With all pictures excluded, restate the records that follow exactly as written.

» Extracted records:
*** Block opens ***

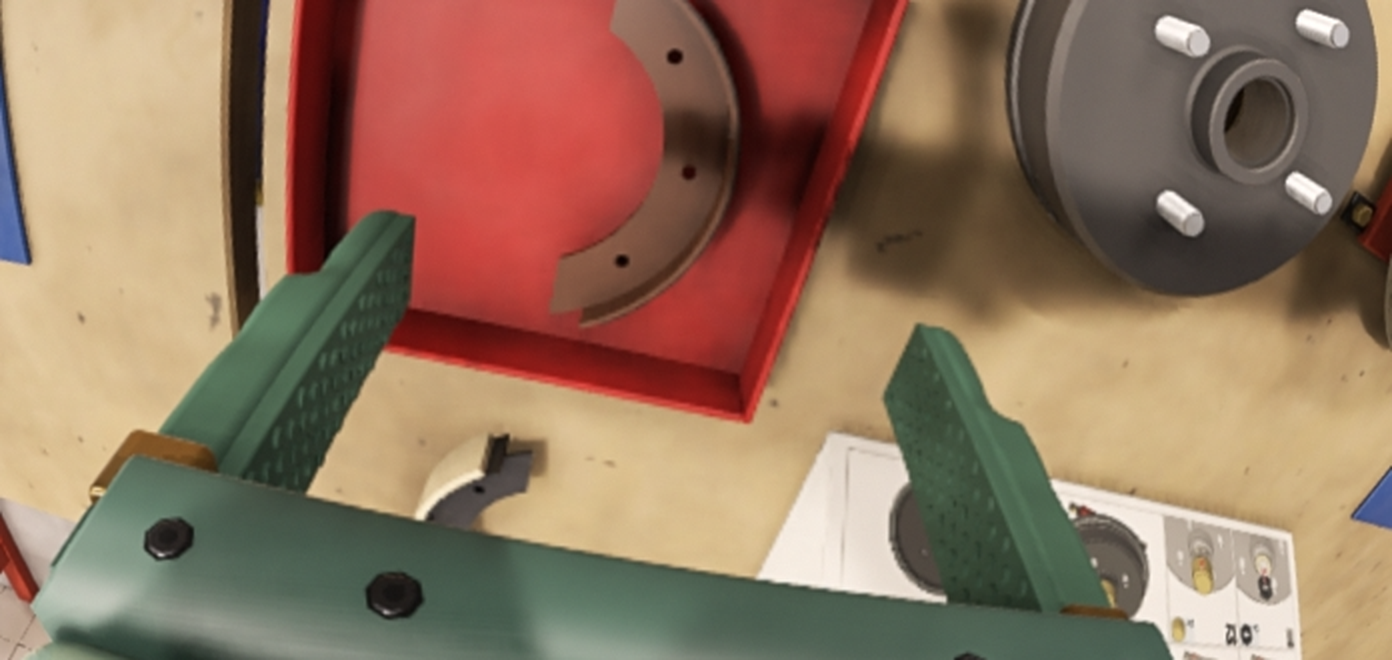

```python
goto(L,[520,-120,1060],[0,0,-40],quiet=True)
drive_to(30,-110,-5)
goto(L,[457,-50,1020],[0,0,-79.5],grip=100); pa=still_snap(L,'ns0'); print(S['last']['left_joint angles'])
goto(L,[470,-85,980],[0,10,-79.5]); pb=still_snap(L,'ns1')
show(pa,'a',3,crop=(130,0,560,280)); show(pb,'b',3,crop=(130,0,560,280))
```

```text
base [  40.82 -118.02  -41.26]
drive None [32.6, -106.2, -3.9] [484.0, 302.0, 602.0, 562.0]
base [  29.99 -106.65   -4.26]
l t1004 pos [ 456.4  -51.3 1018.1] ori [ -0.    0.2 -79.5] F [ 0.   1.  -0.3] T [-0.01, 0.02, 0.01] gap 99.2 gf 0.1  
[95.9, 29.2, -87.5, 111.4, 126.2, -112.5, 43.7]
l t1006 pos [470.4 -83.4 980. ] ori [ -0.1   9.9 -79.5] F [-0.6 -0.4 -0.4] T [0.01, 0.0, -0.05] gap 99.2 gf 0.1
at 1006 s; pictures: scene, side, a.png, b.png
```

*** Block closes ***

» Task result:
```python
goto(L,[520,-120,1060],[0,0,-40],quiet=True)
drive_to(30,-110,-5)
goto(L,[457,-50,1020],[0,0,-79.5],grip=100); pa=still_snap(L,'ns0'); print(S['last']['left_joint angles'])
goto(L,[470,-85,980],[0,10,-79.5]); pb=still_snap(L,'ns1')
show(pa,'a',3,crop=(130,0,560,280)); show(pb,'b',3,crop=(130,0,560,280))
```

```text
base [  40.82 -118.02  -41.26]
drive None [32.6, -106.2, -3.9] [484.0, 302.0, 602.0, 562.0]
base [  29.99 -106.65   -4.26]
l t1004 pos [ 456.4  -51.3 1018.1] ori [ -0.    0.2 -79.5] F [ 0.   1.  -0.3] T [-0.01, 0.02, 0.01] gap 99.2 gf 0.1  
[95.9, 29.2, -87.5, 111.4, 126.2, -112.5, 43.7]
l t1006 pos [470.4 -83.4 980. ] ori [ -0.1   9.9 -79.5] F [-0.6 -0.4 -0.4] T [0.01, 0.0, -0.05] gap 99.2 gf 0.1
at 1006 s; pictures: scene, side, a.png, b.png
```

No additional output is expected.